Perubahan Nilai Tukar Menjadi Salah Satu Penyebab Munculnya Model Mikrostruktur yang Berfokus Pada Bid-ask Spread
Sejak adanya krisis di tahun 1997, Indonesia mulai menerapkan rezim mengambang bebas, dimana nilai tukar dibiarkan bergerak sesuai dengan kekuatan penawaran dan permintaan yang terjadi di pasar (Syarifuddin, 2015). Jika terjadi kelebihan penawaran mata uang asing, maka nilai tukar domestik akan terapresiasi. Sebaliknya, jika terjadi kelebihan permintaan mata uang asing, maka nilai tukar domestik terdepresiasi.
Penerapan rezim nilai tukar mengambang memberikan tantangan, khususnya bagi negara berkembang karena tingginya risiko dalam pengaturan stabilitas nilai tukar (Rahman, 2018). Adanya perubahan nilai tukar yang tidak stabil dan sangat tinggi volatilitas-nya diyakini akan mengganggu kestabilan kegiatan ekspor impor dan terjadinya modal internasional keluar dari wilayah negara domestik (Schnabl, 2008). Hal ini pada akhirnya akan mengakibatkan guncangan pada pertumbuhan ekonomi yang diakibatkan ketidakstabilan kinerja sektor riil domestik, baik dari sisi perdagangan, produksi, dan stabilitas harga domestik.

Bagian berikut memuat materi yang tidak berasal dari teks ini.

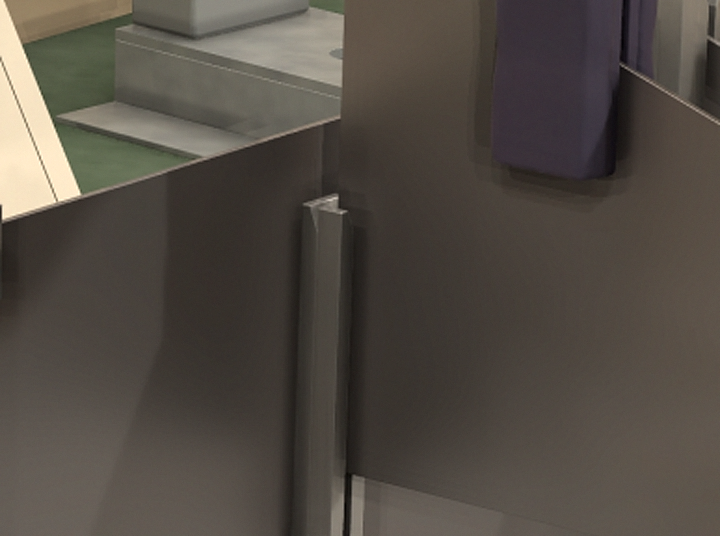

Selain itu, guncangan pada nilai tukar juga memberikan efek lebih jauh pada pasar tenaga kerja dan aset. Efek yang kompleks dari volatilitas nilai tukar tersebut dapat menjadi penghambat program percepatan pemulihan ekonomi. Beberapa penelitian telah membuktikan secara empiris ditemukannya pengaruh buruk ketidakstabilan nilai tukar terhadap pertumbuhan ekonomi, yang menunjukkan bahwa makin bergejolak nilai tukar rupiah maka pertumbuhan ekonominya akan makin rendah (Olamideet al., 2022; Utomo & Saadah, 2022; Morinaet al., 2020).

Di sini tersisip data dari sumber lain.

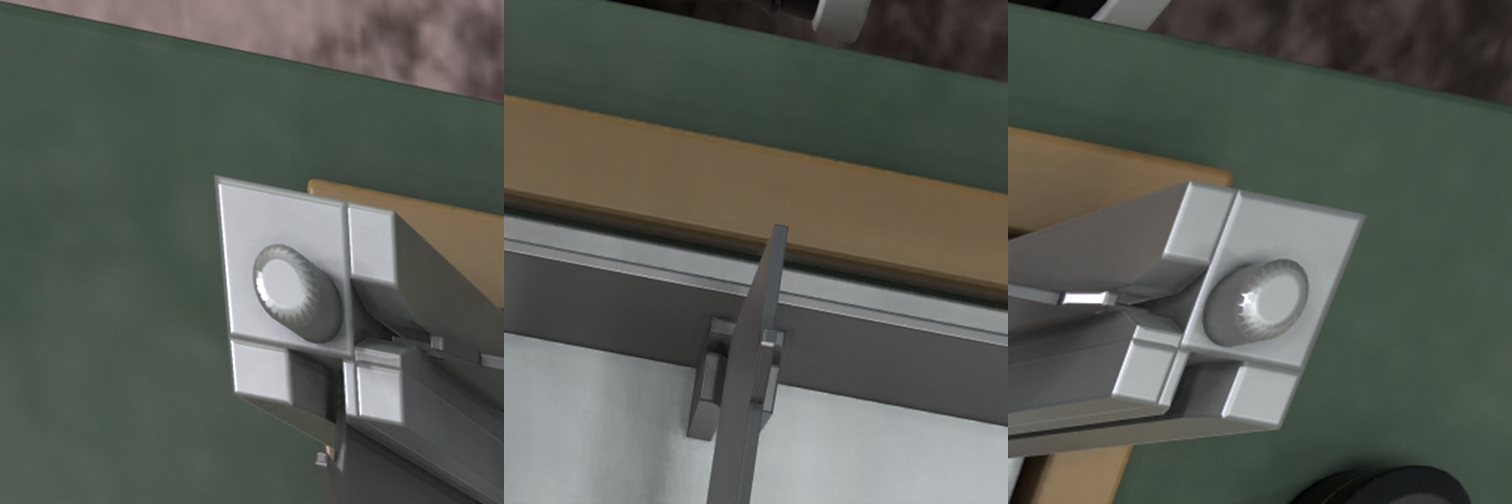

Dengan adanya peran signifikan nilai tukar terhadap perekonomian secara agregat, menjadikan otoritas moneter maupun pelaku pasar perlu memberikan upaya bersama dalam menjaga stabilitas nilai tukar agar iklim investasi terjaga (Syarifuddin, 2015). Diperlukan informasi mengenai faktor-faktor yang memengaruhi pergerakan nilai tukar dalam upaya untuk menjaga stabilitas nilai tukar tersebut (Sugenget al., 2010).

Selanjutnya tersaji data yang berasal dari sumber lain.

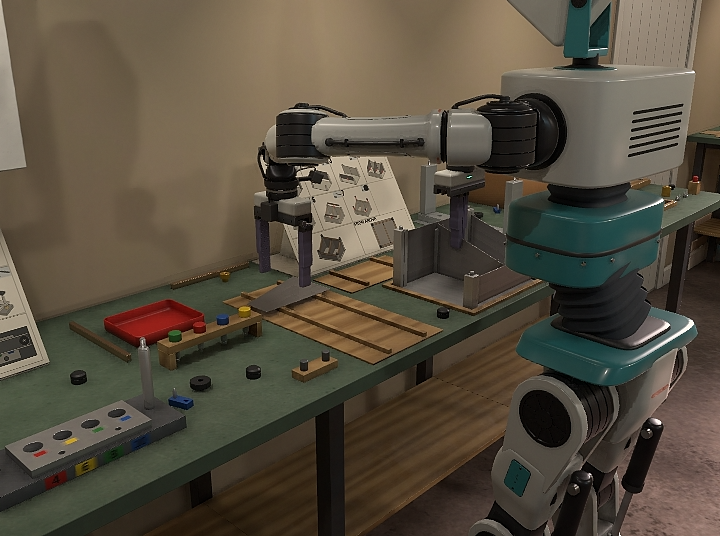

Saat ini, teori mengenai faktor penentu nilai tukar terus mengalami perkembangan dari waktu ke waktu. Sebelumnya, yang menjadi fokus pergerakan nilai tukar adalah kondisi makro ekonomi. Tetapi sejak akhir 1990-an aspek mikrostruktur mulai menjadi perhatian. Aspek mikrostruktur tersebut menjadi penentu nilai tukar melalui proses dan hasil pertukaran mata uang di bawah aturan perdagangan valuta asing dimana kondisi mikro dari kegiatan transaksi tersebut berbeda-beda (Moosa & Bhatti, 2009: 292-323).
Lebih spesifik, aspek mikrostruktur terkait dengan peran investor dalam menyerap informasi mengenai nilai tukar dan menginterpretasikannya pada kondisi saat ini dan masa depan. Analisis mikrostruktur dianggap penting dalam menjelaskan pergerakan nilai tukar karena pendekatan tersebut mewakili penyimpangan radikal dari strategi pemodelan tradisional yang memperlakukan nilai tukar mata uang asing sebagai harga relatif makro ekonomi (Gerebenet al., 2015; Frankel & Rose, 1994).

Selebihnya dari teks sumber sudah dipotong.